Ini Alasan AS Sering Menuduh Rusia Akan Menginvasi Ukraina

Jakarta, IDN Times - Pejabat Amerika Serikat (AS) kembali mengeluarkan prediksi soal kapan Rusia akan menginvasi Ukraina, yaitu sebelum Olimpiade musim dingin Beijing berakhir atau sebelum 20 Februari 2022.
Sebelumnya, dikutip dari RT, laporan intelijen AS menyebut Moskow akan menginvasi Kiev pada 15 atau 16 Februari. Karena ada dua informasi berbeda, pejabat AS menolak mengklarifikasi secara spesifik.
“Itu (dugaan penyerangan) termasuk pada minggu depan sebelum Olimpiade berakhir,” kata penasihat keamanan Gedung Putih, Jake Sullivan.
1. Rusia disebut masih mempertimbangkan jalur diplomasi

Sullivan menambahkan, para pemimpin negara-negara barat semakin khawatir dengan ancaman invasi Rusia. Penyebabnya adalah peningkatan intensitas pergerakan militer di dekat perbatasan Ukraina.
Kendati, Moskow telah menyangkal berbagai tuduhan yang dilayangkan AS dan sekutunya. Sullivan menyebut laporan intelijen yang dimiliki menunjukkan aksi militer berskala besar dapat dimulai kapan saja.
“Tentu saja itu (invasi) bisa terjadi setelah akhir Olimpiade.

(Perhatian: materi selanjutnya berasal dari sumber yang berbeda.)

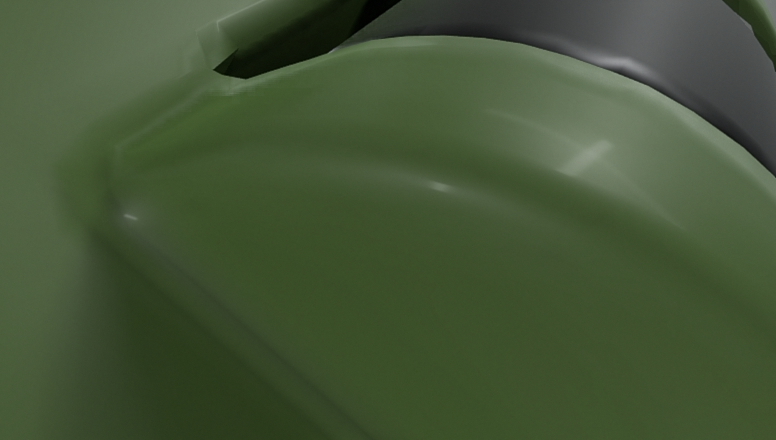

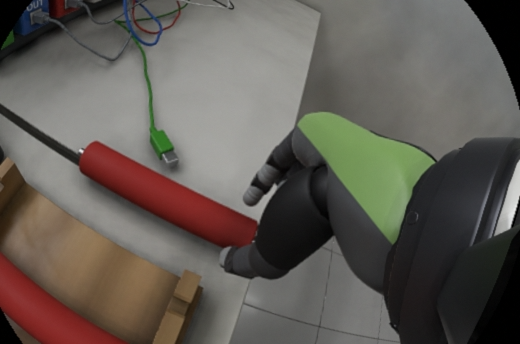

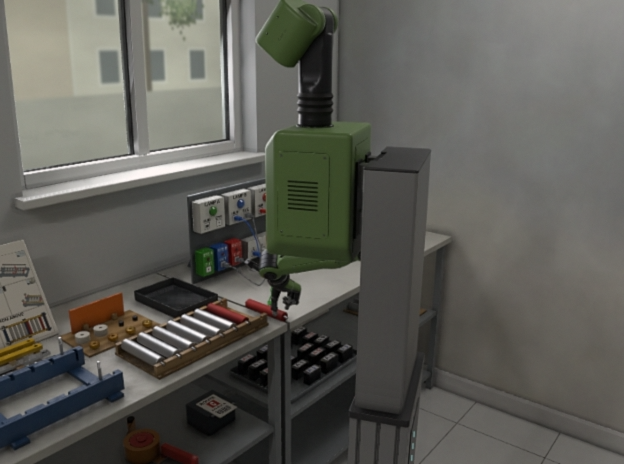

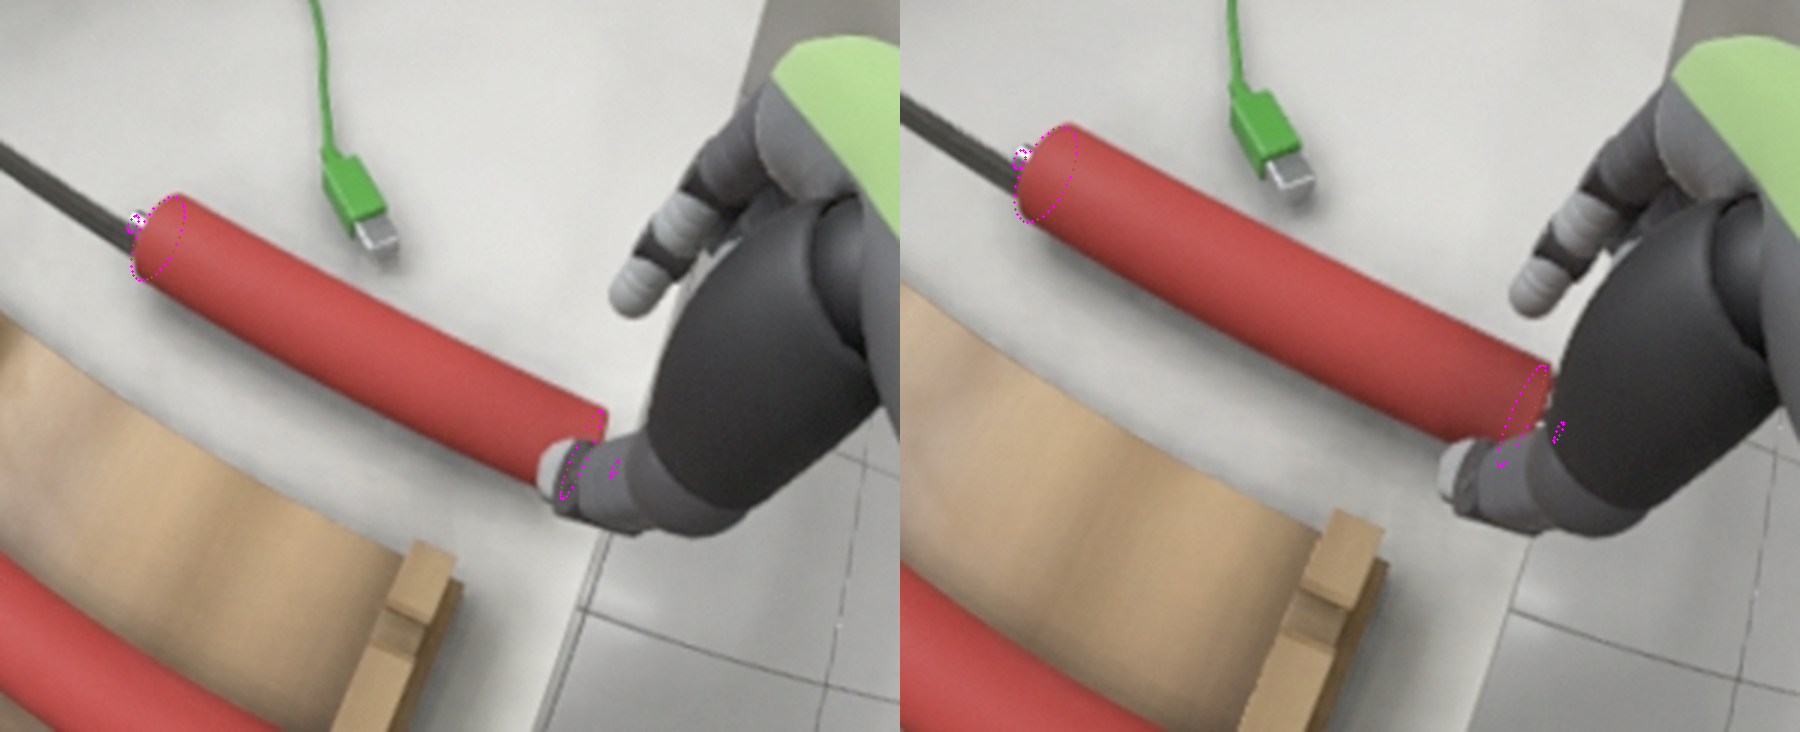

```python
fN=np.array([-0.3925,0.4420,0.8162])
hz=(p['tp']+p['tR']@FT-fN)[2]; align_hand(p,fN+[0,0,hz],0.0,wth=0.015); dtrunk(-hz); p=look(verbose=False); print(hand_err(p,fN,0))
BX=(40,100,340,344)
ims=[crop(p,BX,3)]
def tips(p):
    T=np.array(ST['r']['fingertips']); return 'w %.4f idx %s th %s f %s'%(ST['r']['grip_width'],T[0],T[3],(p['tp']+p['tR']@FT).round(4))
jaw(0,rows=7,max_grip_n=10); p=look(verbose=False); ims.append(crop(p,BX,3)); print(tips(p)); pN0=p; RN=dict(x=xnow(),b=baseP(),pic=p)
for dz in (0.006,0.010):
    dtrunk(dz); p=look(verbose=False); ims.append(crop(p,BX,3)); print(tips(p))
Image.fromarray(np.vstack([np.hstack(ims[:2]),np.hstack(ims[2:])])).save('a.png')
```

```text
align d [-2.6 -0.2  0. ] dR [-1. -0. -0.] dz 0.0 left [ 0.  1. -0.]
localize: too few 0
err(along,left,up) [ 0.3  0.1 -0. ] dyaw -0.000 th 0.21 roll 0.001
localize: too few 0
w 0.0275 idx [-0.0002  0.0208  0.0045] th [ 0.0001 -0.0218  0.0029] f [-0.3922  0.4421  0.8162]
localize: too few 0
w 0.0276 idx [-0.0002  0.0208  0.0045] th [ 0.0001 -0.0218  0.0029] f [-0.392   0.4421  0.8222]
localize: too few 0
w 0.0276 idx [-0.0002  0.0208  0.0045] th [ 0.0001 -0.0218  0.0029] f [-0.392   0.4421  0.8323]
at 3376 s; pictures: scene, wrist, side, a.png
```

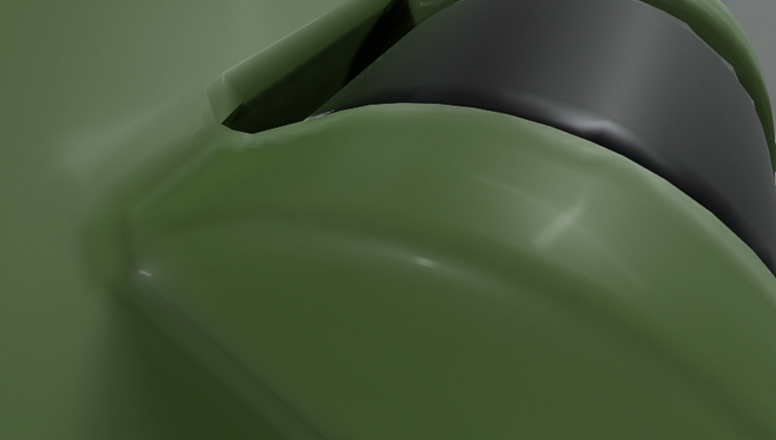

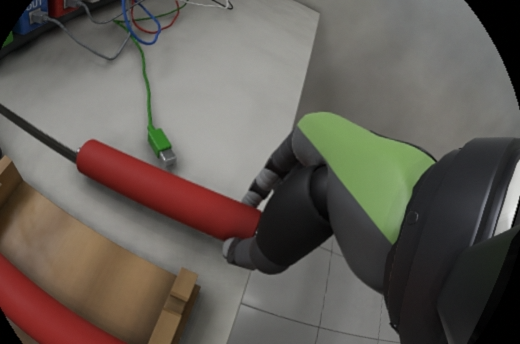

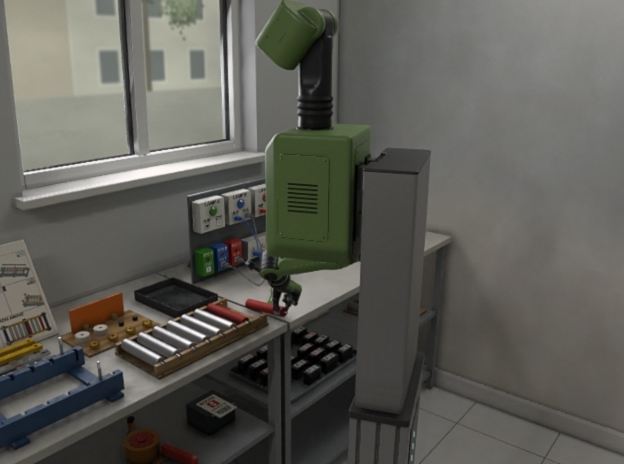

Atau, masih mungkin, Rusia lebih memilih jalur diplomatik,” kata dia, menambahkan bahwa upaya mengakhiri ketegangan melalui dialog belum berakhir.
2. AS sebut Rusia siapkan false flag operation

Terkait apakah Rusia akan memilih perang atau diplomasi, semua kemungkinan masih dapat diperbincangkan. Namun, dia mewanti-wanti persentase Rusia untuk memilih perang jauh lebih tinggi dibanding dialog.
Sullivan kembali mengulangi pernyataannya beberapa hari lalu, bahwa ada bukti Rusia akan melakukan false flag operation. Sayangnya, tuduhan itu tidak pernah diiringi dengan bukti konkret.
Rusia disebut telah mengumpulkan lebih dari 100 ribu pasukan di perbatasan Ukraina dan jumlahnya diprediksi akan terus bertambah. Pergerakan itulah yang meyakinkan Barat bahwa Rusia akan menginvasi Ukraina, ditambah catatan aneksasi Krimea di Ukraina oleh Rusia pada 2014. Kendati, Moskow telah menyangkal segala tuduhan invasi.
3. Informasi intelijen dibagikan untuk mencegah perang

Strategi pemerintahan Biden untuk melemparkan informasi ‘intelijen’, yang biasanya disampaikan pejabat anonim, kini dipertanyakan oleh komunitas intelijen itu sendiri. Presiden Ukraina, Volodymyr Zelenskyy, juga meminta negara-negara Barat berbagi data intelijen terkait dugaan invasi Rusia.
Sullivan membela strategi Biden yang kerap merilis temuan intelijen. Dia mengklaim informasi itu disebar ke media untuk mencegah perang, sekalipun dia mengakui bahwa informasi intelijen yang samar kerap digunakan untuk memicu perang pada masa lalu.
"Kami tidak mengajukan intelijen ini untuk memulai perang, seperti yang terjadi di masa lalu. Kami mengedepankan intelijen ini untuk menghentikan perang. Dan saya pikir itu menjadikannya (laporan intelijen) memiliki tingkat kredibilitas yang berbeda,” ujar Sullivan.